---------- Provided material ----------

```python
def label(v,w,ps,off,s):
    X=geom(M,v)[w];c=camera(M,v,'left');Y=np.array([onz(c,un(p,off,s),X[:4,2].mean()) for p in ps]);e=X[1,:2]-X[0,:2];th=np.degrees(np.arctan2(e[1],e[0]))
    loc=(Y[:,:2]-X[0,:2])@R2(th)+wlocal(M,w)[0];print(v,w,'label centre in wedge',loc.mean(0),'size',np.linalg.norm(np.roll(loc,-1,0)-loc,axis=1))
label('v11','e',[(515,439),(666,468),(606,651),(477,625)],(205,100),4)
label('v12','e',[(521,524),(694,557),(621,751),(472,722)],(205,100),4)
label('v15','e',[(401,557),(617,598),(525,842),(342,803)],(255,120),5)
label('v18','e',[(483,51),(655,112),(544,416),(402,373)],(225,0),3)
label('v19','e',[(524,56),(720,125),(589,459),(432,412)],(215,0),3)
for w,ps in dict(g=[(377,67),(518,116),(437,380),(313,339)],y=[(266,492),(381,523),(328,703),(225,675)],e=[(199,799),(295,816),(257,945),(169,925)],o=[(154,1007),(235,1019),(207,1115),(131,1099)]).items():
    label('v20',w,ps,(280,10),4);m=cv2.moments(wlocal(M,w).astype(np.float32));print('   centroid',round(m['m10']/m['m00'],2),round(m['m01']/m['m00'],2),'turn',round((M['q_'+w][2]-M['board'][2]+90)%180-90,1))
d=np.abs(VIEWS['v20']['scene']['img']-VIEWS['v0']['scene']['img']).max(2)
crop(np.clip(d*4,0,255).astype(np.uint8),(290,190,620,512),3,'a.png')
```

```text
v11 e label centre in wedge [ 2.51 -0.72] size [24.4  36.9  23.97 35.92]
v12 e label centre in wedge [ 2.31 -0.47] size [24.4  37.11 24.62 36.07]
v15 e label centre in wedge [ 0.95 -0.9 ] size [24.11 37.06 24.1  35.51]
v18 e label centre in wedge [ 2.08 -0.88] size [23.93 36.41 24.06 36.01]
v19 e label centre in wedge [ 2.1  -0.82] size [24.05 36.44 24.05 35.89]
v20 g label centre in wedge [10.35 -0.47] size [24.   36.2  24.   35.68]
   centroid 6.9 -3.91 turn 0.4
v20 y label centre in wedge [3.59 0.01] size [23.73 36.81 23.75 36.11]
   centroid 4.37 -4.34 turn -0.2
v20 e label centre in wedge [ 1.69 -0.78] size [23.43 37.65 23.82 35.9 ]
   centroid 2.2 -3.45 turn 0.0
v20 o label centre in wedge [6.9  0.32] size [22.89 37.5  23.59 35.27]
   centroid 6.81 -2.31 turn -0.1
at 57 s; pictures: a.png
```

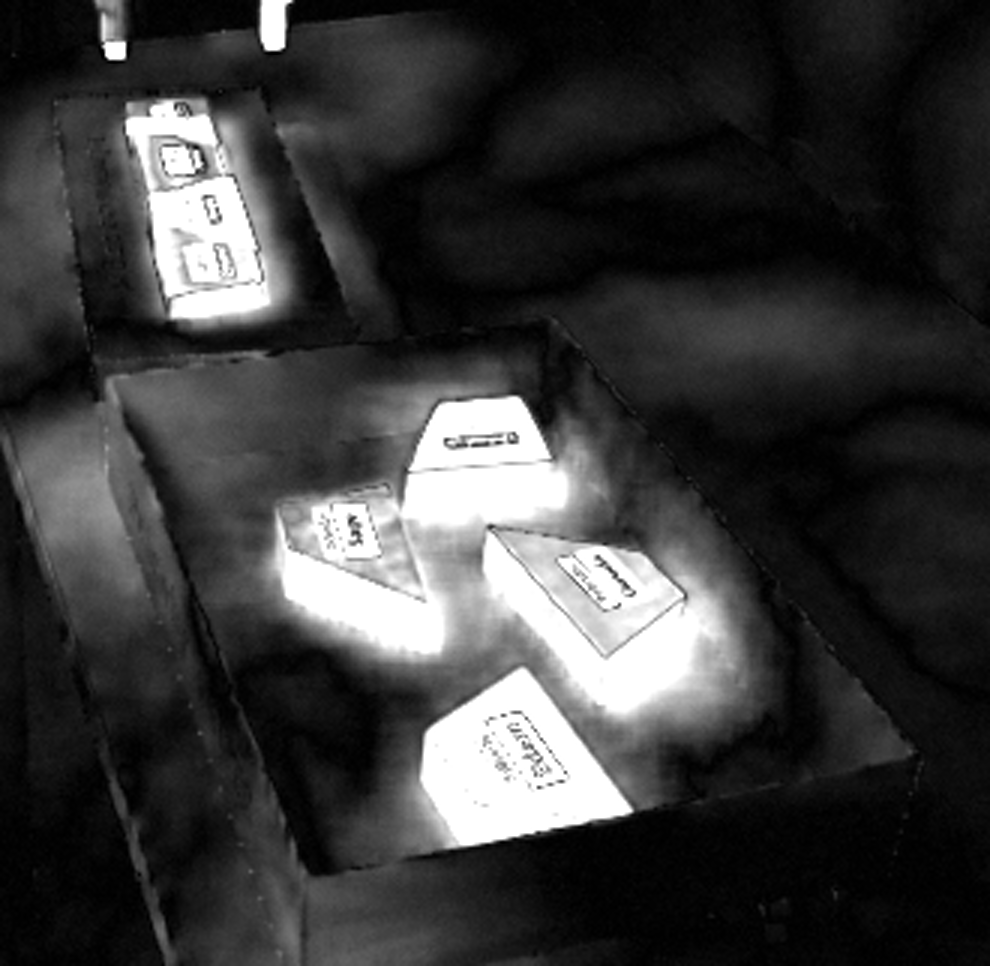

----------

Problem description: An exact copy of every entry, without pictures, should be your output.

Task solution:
```python
def label(v,w,ps,off,s):
    X=geom(M,v)[w];c=camera(M,v,'left');Y=np.array([onz(c,un(p,off,s),X[:4,2].mean()) for p in ps]);e=X[1,:2]-X[0,:2];th=np.degrees(np.arctan2(e[1],e[0]))
    loc=(Y[:,:2]-X[0,:2])@R2(th)+wlocal(M,w)[0];print(v,w,'label centre in wedge',loc.mean(0),'size',np.linalg.norm(np.roll(loc,-1,0)-loc,axis=1))
label('v11','e',[(515,439),(666,468),(606,651),(477,625)],(205,100),4)
label('v12','e',[(521,524),(694,557),(621,751),(472,722)],(205,100),4)
label('v15','e',[(401,557),(617,598),(525,842),(342,803)],(255,120),5)
label('v18','e',[(483,51),(655,112),(544,416),(402,373)],(225,0),3)
label('v19','e',[(524,56),(720,125),(589,459),(432,412)],(215,0),3)
for w,ps in dict(g=[(377,67),(518,116),(437,380),(313,339)],y=[(266,492),(381,523),(328,703),(225,675)],e=[(199,799),(295,816),(257,945),(169,925)],o=[(154,1007),(235,1019),(207,1115),(131,1099)]).items():
    label('v20',w,ps,(280,10),4);m=cv2.moments(wlocal(M,w).astype(np.float32));print('   centroid',round(m['m10']/m['m00'],2),round(m['m01']/m['m00'],2),'turn',round((M['q_'+w][2]-M['board'][2]+90)%180-90,1))
d=np.abs(VIEWS['v20']['scene']['img']-VIEWS['v0']['scene']['img']).max(2)
crop(np.clip(d*4,0,255).astype(np.uint8),(290,190,620,512),3,'a.png')
```

```text
v11 e label centre in wedge [ 2.51 -0.72] size [24.4  36.9  23.97 35.92]
v12 e label centre in wedge [ 2.31 -0.47] size [24.4  37.11 24.62 36.07]
v15 e label centre in wedge [ 0.95 -0.9 ] size [24.11 37.06 24.1  35.51]
v18 e label centre in wedge [ 2.08 -0.88] size [23.93 36.41 24.06 36.01]
v19 e label centre in wedge [ 2.1  -0.82] size [24.05 36.44 24.05 35.89]
v20 g label centre in wedge [10.35 -0.47] size [24.   36.2  24.   35.68]
   centroid 6.9 -3.91 turn 0.4
v20 y label centre in wedge [3.59 0.01] size [23.73 36.81 23.75 36.11]
   centroid 4.37 -4.34 turn -0.2
v20 e label centre in wedge [ 1.69 -0.78] size [23.43 37.65 23.82 35.9 ]
   centroid 2.2 -3.45 turn 0.0
v20 o label centre in wedge [6.9  0.32] size [22.89 37.5  23.59 35.27]
   centroid 6.81 -2.31 turn -0.1
at 57 s; pictures: a.png
```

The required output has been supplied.